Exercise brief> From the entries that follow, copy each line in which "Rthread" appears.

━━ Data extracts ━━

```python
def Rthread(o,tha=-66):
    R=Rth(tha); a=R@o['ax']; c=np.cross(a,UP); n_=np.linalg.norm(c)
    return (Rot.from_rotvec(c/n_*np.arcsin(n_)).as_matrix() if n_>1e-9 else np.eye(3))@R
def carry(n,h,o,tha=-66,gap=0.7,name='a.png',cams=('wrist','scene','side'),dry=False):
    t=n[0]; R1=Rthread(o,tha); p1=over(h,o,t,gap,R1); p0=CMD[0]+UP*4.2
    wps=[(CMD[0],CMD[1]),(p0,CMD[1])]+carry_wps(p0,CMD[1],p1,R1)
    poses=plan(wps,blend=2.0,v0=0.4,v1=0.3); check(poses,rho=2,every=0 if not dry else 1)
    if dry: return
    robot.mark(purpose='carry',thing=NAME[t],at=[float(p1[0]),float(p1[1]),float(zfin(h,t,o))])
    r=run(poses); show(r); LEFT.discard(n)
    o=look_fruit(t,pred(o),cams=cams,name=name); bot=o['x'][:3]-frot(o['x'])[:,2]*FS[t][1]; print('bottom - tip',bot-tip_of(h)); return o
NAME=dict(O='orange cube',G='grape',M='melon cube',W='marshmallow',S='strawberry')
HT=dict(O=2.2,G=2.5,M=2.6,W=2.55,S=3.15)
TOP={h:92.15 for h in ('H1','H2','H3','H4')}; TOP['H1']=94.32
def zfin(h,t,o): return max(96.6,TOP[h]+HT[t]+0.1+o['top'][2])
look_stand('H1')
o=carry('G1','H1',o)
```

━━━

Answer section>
def Rthread(o,tha=-66):
    t=n[0]; R1=Rthread(o,tha); p1=over(h,o,t,gap,R1); p0=CMD[0]+UP*4.2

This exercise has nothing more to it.